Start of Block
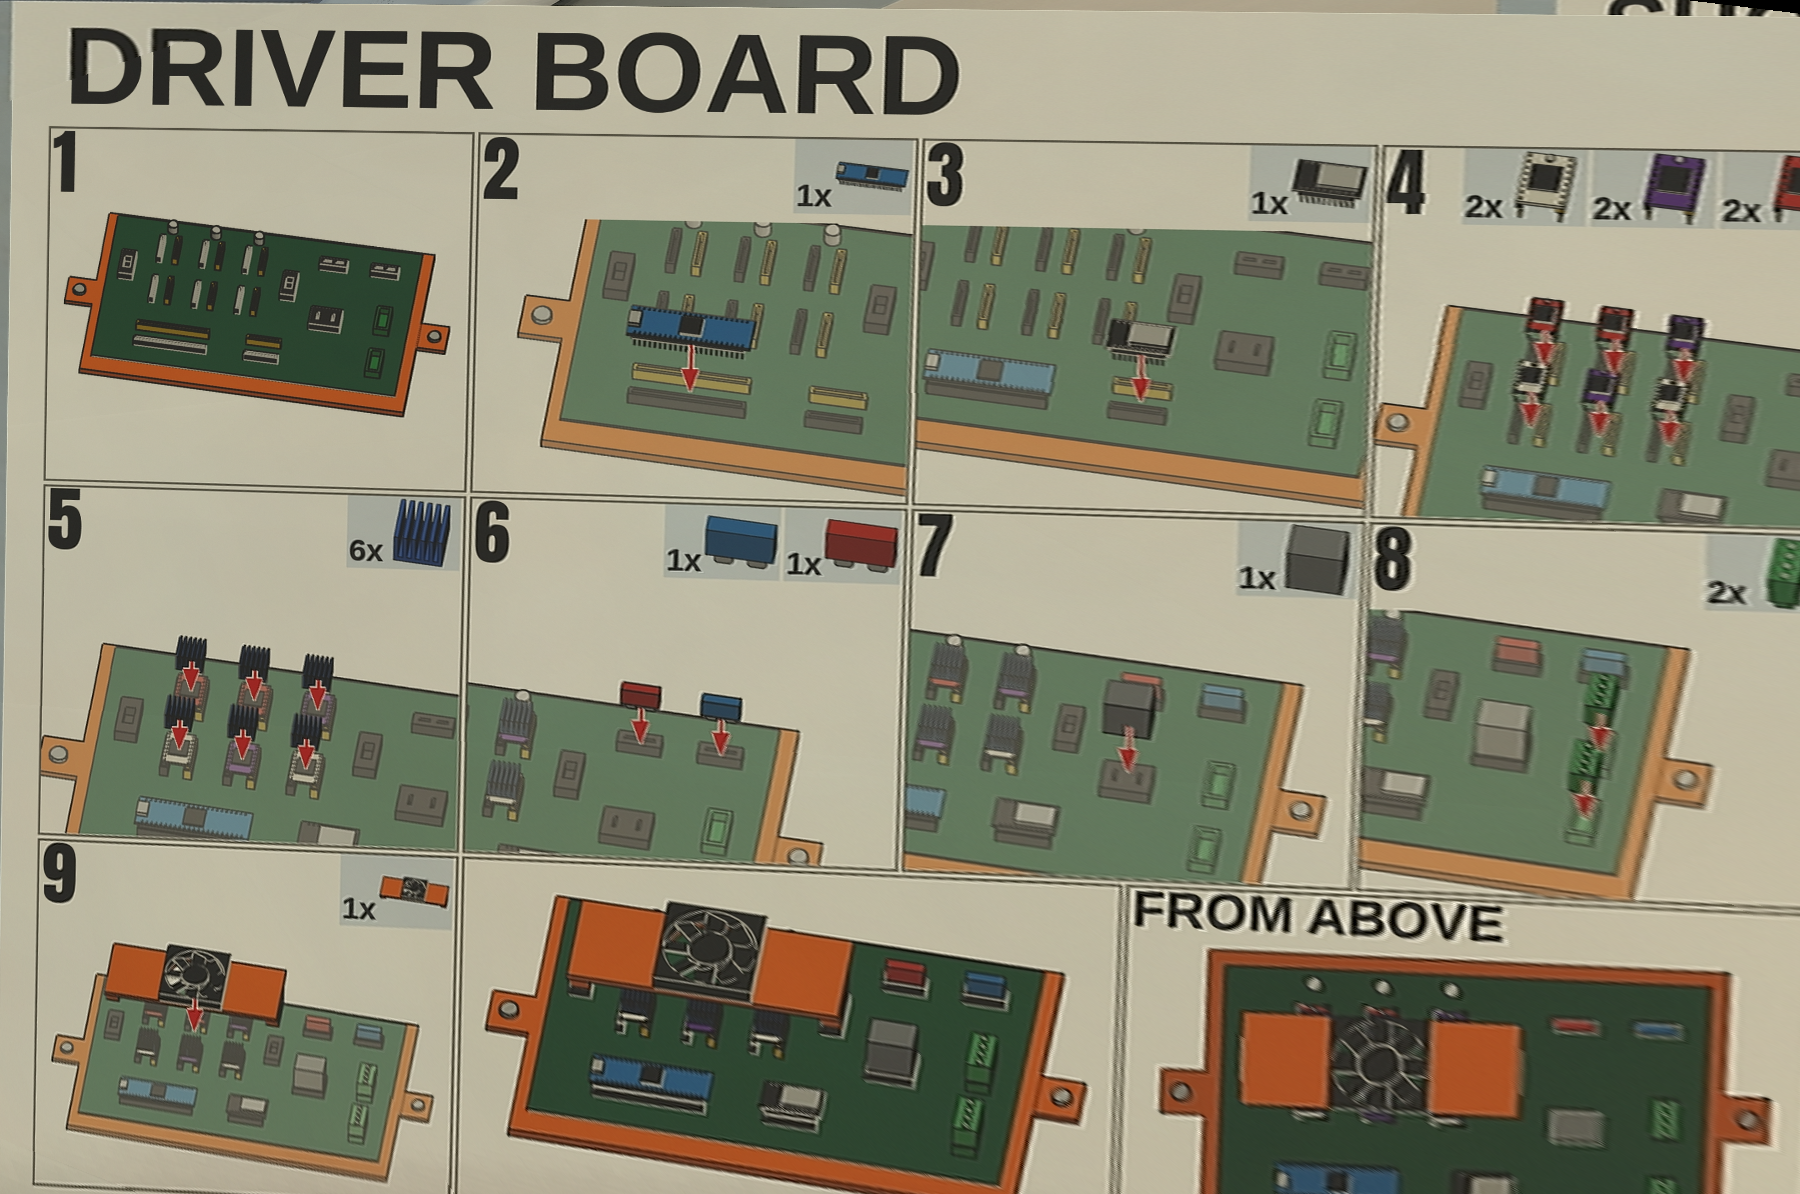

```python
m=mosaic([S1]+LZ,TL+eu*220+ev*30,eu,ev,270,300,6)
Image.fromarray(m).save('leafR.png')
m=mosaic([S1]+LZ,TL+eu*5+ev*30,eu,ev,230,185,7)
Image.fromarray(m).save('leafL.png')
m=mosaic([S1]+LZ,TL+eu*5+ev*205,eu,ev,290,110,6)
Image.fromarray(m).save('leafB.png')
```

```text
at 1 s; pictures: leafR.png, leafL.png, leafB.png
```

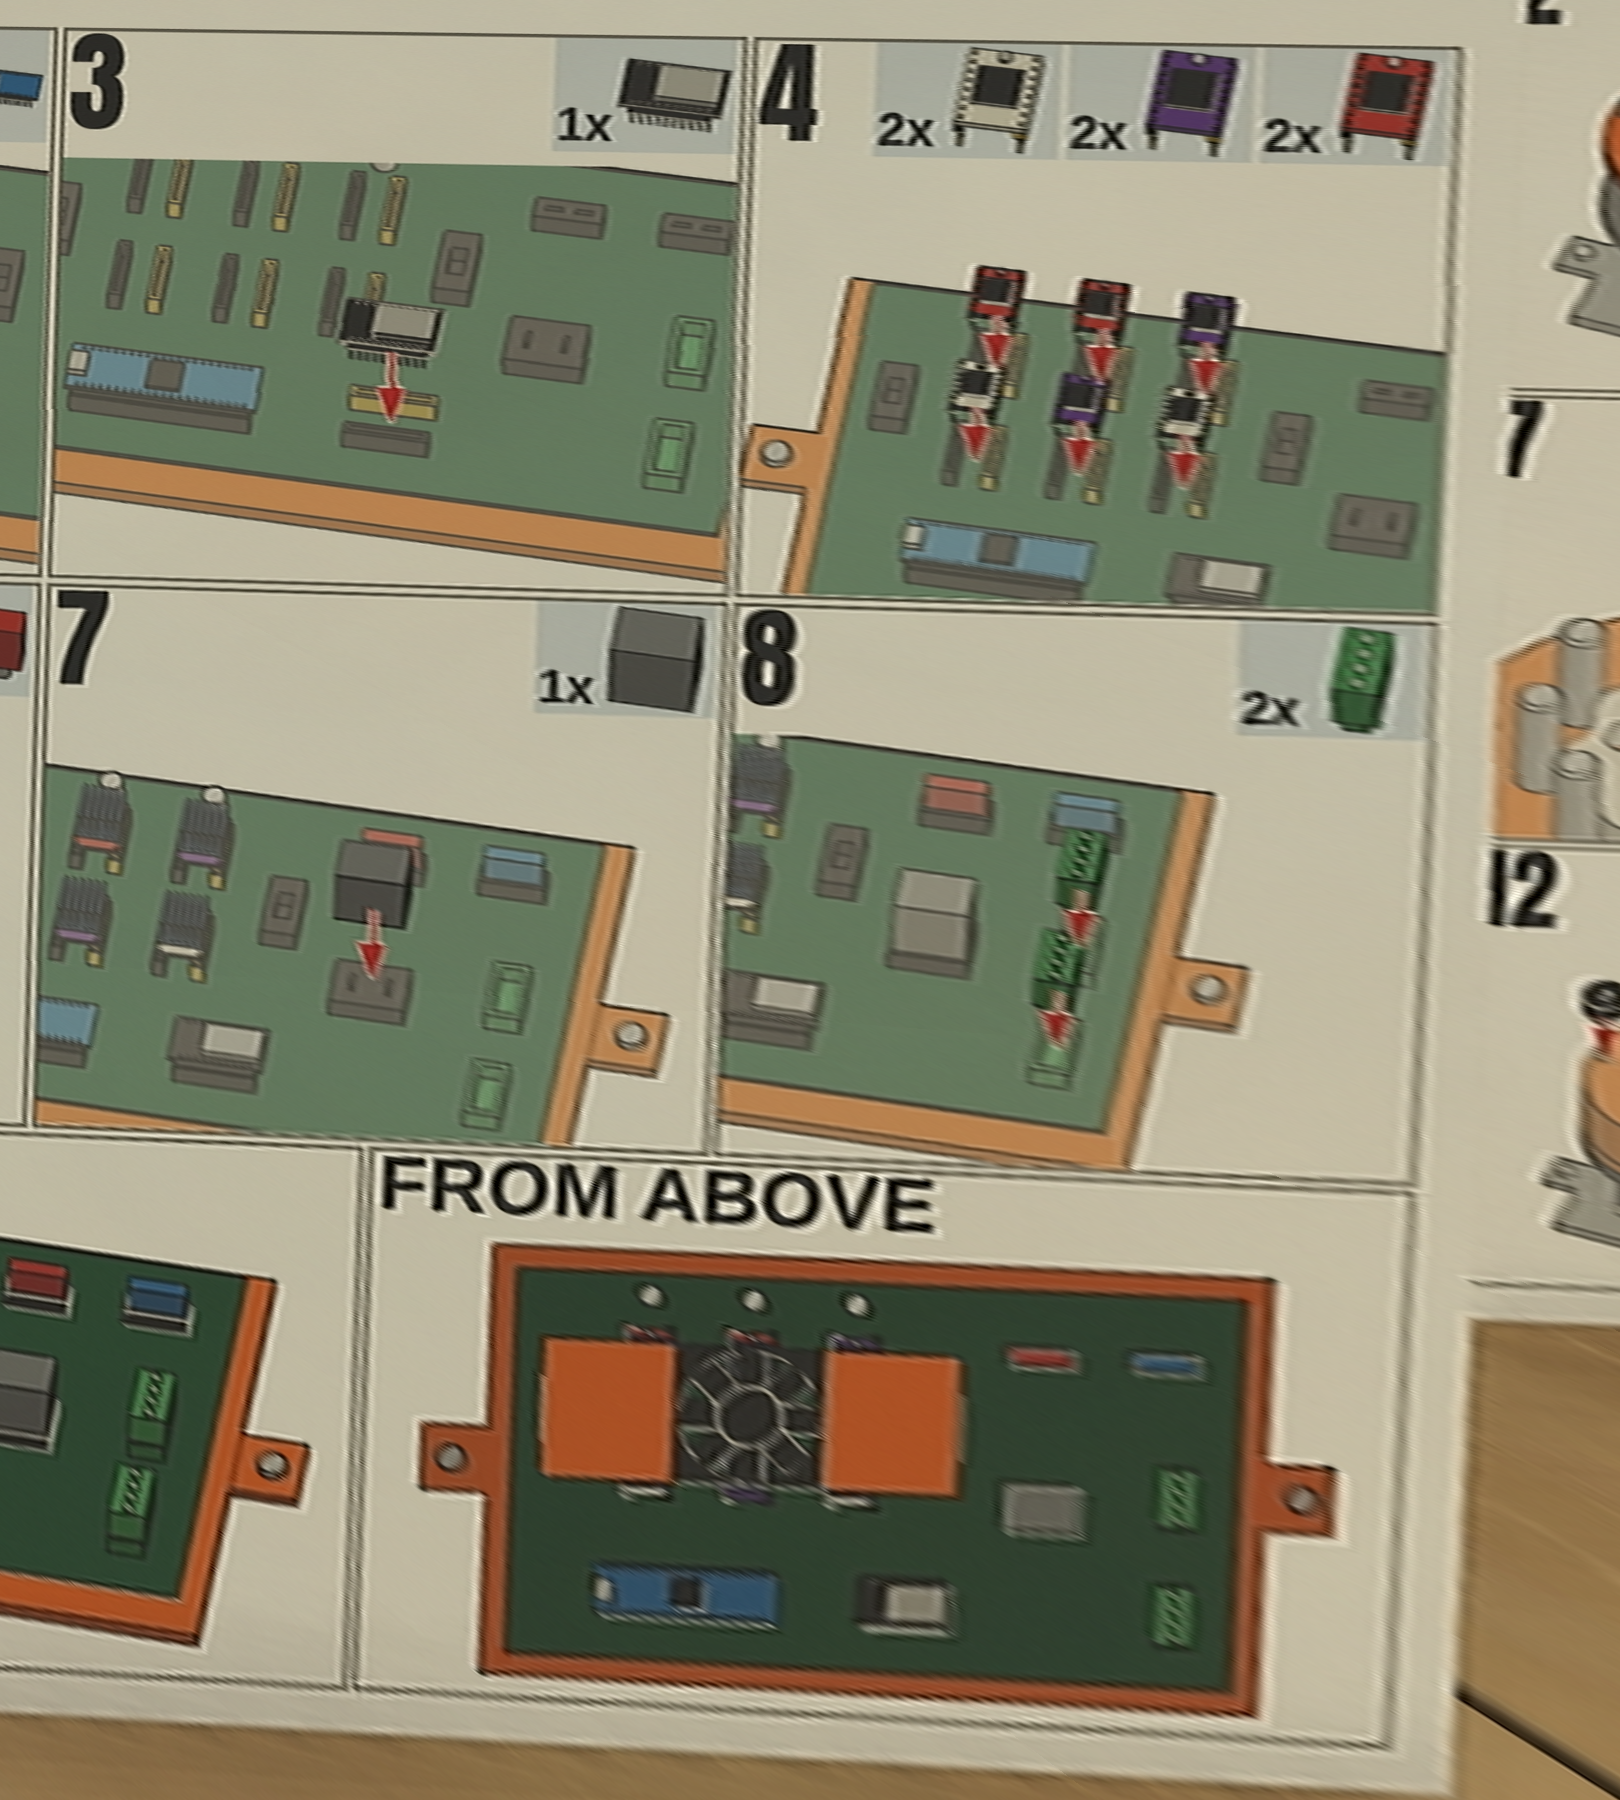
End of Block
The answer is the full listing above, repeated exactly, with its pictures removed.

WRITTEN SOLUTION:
```python
m=mosaic([S1]+LZ,TL+eu*220+ev*30,eu,ev,270,300,6)
Image.fromarray(m).save('leafR.png')
m=mosaic([S1]+LZ,TL+eu*5+ev*30,eu,ev,230,185,7)
Image.fromarray(m).save('leafL.png')
m=mosaic([S1]+LZ,TL+eu*5+ev*205,eu,ev,290,110,6)
Image.fromarray(m).save('leafB.png')
```

```text
at 1 s; pictures: leafR.png, leafL.png, leafB.png
```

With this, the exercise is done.